What Happens to Your Breathing
Sobbing forces dramatic changes in your breathing. The characteristic “hitching” breath of a hard cry is a form of rapid, deep breathing that can tip into hyperventilation. When this happens, you exhale too much carbon dioxide, which lowers CO2 levels in your bloodstream. That drop causes blood vessels to constrict, including the ones supplying your brain, which is why intense crying can make you feel dizzy, lightheaded, or tingly in your hands and face.
Your heart rate also climbs during a crying episode. The combination of emotional arousal and disrupted breathing activates your sympathetic nervous system (the “fight or flight” response), pushing your pulse higher and tensing muscles across your chest and abdomen. As the crying subsides, your parasympathetic nervous system gradually takes over, slowing your heart rate and relaxing your body. This shift is part of what creates the sense of exhaustion that follows.

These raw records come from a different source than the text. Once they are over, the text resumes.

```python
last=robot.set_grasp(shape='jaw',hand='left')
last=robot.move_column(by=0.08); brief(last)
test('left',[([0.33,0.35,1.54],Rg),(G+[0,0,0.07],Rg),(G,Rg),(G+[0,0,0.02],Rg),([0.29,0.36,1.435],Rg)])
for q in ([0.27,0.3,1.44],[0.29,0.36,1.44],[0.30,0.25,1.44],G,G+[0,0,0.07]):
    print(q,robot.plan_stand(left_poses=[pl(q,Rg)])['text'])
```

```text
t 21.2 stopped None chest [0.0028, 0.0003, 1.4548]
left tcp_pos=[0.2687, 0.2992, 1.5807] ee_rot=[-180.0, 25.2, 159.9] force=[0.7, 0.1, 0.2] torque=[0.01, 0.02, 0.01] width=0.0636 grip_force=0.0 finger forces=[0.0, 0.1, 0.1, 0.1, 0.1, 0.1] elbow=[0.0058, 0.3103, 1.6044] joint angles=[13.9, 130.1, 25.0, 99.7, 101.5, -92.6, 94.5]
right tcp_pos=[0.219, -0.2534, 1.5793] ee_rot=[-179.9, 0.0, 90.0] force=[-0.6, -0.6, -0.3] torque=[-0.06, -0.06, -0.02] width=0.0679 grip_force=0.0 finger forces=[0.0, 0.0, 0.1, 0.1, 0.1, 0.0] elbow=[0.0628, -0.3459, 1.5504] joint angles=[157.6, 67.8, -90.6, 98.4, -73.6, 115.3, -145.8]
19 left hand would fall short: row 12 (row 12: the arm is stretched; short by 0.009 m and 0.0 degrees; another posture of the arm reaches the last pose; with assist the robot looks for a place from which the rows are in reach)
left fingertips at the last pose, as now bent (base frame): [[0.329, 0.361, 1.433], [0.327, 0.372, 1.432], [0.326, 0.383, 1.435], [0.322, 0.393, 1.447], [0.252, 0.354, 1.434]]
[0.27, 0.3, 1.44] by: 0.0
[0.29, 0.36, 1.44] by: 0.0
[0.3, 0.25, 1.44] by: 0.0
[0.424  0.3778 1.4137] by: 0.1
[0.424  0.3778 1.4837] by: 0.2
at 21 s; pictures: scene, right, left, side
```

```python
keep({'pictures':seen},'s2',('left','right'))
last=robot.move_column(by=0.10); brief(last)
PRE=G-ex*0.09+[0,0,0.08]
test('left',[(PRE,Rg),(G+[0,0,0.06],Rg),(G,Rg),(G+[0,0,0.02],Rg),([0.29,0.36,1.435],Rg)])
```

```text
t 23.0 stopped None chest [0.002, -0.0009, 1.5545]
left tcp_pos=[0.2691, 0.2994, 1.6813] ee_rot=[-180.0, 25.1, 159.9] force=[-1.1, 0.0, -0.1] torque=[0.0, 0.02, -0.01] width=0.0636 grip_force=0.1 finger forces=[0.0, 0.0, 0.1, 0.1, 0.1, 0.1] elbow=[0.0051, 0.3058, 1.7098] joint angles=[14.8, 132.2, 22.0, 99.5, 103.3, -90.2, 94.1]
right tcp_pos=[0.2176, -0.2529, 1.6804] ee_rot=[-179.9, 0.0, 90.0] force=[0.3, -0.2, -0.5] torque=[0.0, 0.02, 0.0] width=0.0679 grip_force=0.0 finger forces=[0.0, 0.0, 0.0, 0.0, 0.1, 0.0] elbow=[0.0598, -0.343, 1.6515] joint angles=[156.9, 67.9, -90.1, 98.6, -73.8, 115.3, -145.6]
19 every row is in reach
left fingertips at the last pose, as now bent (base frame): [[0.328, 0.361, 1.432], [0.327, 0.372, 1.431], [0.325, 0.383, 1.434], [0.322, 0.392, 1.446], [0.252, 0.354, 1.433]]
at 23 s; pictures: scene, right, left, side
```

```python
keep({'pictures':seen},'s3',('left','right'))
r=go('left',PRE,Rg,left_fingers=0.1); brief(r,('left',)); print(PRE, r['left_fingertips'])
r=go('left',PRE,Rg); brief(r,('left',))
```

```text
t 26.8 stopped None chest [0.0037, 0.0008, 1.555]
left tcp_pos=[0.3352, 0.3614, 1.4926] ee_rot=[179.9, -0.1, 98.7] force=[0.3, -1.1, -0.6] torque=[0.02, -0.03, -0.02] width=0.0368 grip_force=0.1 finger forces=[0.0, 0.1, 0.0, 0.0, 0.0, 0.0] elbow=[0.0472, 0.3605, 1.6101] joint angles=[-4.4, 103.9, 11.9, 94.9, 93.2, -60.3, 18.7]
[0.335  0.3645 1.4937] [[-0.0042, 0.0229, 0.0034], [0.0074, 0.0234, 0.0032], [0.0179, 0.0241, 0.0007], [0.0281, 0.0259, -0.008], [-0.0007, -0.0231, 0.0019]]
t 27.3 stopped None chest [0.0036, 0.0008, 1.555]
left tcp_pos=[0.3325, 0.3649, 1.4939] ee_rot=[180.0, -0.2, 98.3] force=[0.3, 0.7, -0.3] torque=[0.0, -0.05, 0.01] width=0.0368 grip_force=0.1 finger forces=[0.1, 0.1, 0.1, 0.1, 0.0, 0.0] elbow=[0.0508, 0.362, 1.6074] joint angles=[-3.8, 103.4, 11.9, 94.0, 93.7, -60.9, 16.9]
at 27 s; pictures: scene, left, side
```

Why Your Eyes Get Puffy and Red
As tears flow, fluid collects under and around your eyes, causing the puffiness that’s hard to hide after a cry. Blood vessels in and around your eyes dilate at the same time, which adds redness and a swollen appearance. This is a purely mechanical effect: your tear drainage system, a set of tiny openings in the inner corners of your eyelids, can only handle so much volume. When you produce tears faster than they can drain, the overflow pools in the surrounding tissue.
The “Cry Hangover” Explained
That drained, headachy feeling after prolonged crying isn’t just emotional fatigue. It has several physical causes working together.
First, crying engages a surprising number of facial muscles. Sustained contractions around your forehead, jaw, and temples can produce a tension headache, the same kind you’d get from clenching your teeth or squinting for too long. Second, excess tears that don’t spill down your cheeks drain into your nasal passage through small channels near the inner corner of each eye. Inside your nasal passage, that fluid triggers extra mucus production and can create pressure in your sinuses. This buildup is what causes the stuffy, pressure-filled sinus headache many people experience after crying hard.
Dehydration plays a role too. Tears are mostly water, and a long crying session combined with the mouth breathing that comes with sobbing can leave you mildly dehydrated. Even slight dehydration contributes to headaches and that heavy, sluggish feeling. Drinking water after a cry isn’t just comforting; it directly addresses one of the physical causes of the post-cry slump.
Your body also floods with cortisol and other stress hormones during the emotional buildup that leads to crying. While the tears help clear some of these chemicals, the hormonal surge still takes a toll on your energy levels. It’s similar to the crash you feel after any intense stress response, like narrowly avoiding a car accident or getting through a confrontation. Your muscles were tense, your heart was racing, your breathing was erratic, and now your body needs to recover.
Crying’s Effect on Stress Over Time
The short-term stress relief from crying is well documented: emotional tears flush stress hormones out while triggering the release of oxytocin and endorphins. But whether crying consistently reduces stress depends on context. People who cry and then receive social support or reach some kind of emotional resolution tend to feel genuinely better afterward. People who cry in situations where they feel ashamed, unsupported, or unable to resolve the underlying problem often feel worse.
Frequent, uncontrollable crying that doesn’t bring relief can itself become a source of physical stress, keeping cortisol levels elevated and disrupting sleep. The body’s response to crying is designed as a reset mechanism: you build up tension, release it, and return to baseline. When that cycle doesn’t complete, the physical costs (muscle tension, headaches, fatigue, disrupted breathing) accumulate without the corresponding payoff of chemical relief and emotional resolution.